Hangouts is the classic video conferencing alternative to Zoom that everyone knows. It’s user and admin-friendly and boasts impressive call quality. It comes as part of the Google Suite and so cross-compatibility across platforms and browsers is guaranteed. It’s also Google so, you pretty much know what to expect before you even log on.
However, while it works well in tandem with Google products, it doesn’t necessarily play nice with other apps and software. For instance, schedule a meeting and it will appear automatically on your Google Calendar, but the chances are that it won’t appear on your third-party calendar app (unless, of course, you’re using Spike!). Additionally, it doesn’t focus the camera on the speaker like Zoom does, and it also caps the amount of people who can join the meeting.
Adobe’s multimedia and design products are considered industry leaders around the world, and with Adobe Connect the company has brought its expertise to communications. Designed specifically for online meetings, eLearning and webinars, the intuitive UI and high-quality calls and visuals, alongside screen sharing and advanced whiteboard features means it is aimed squarely at the pros.
However, pro features come with a pro price, and Adobe Connect is among the most expensive Zoom alternatives currently on the market. There is no free version of Connect, but you do get a free 90-day trial when you sign up. Additionally, high-level security means you can rest assured your data and connections are safe.
Billing itself as a “a simple and reliable virtual classroom solution to power your online teaching and web conferencing needs”, Blackboard Collaborate is a seamless Zoom alternative made for the education sector. Of course, it works perfectly well as a standard video conferencing solution, but it really shines in its ability to help users engage with others to create effective learning environments.
Again, the advanced features of this alternative to Zoom don’t come cheap, but hand raising features, an interactive whiteboard, and participant controls make it a superb way to keep students involved and implement effective distance learning. Additionally, it gets excellent reviews for its ease of use and quality of customer support.
As a global, cloud-based alternative to Zoom, Fuze aims to simplify business communications and deliver seamless video conferencing through its mobile app or mobile optimized website. Offering excellent bandwidth usage alongside consistent performance and reliability, Fuze does the simple things well, without confusing things with too much additional functionality.
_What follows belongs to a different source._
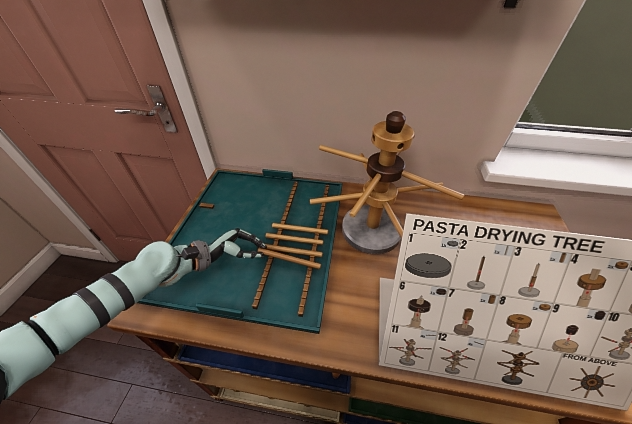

For what it offers, however, Fuze comes across as a bit expensive, with the bottom-tier subscription currently coming in at $20 per month for calling only. In order to get access to the video conferencing features, you’ll need to fork out another $15 per month on top of that—definitely not the choice for the cash-strapped startup.
MS Teams is another big-brand Zoom alternative that’s been around for a while. Naturally, Microsoft fans are big on this solution, and the company’s longstanding reputation helps make it a popular choice for new video conferencing users. It has all the features you might expect for MS 365 users, however, the free version is much more limited and may put advanced users off.
All users will need to have an MS account and download the dedicated app to use teams, and its integration with other MS apps, alongside its team chat functionality means it is useful as much more than a video conferencing app. Unfortunately, however, this means some cross-compatibility issues with things like Google Calendar or other G Suite apps.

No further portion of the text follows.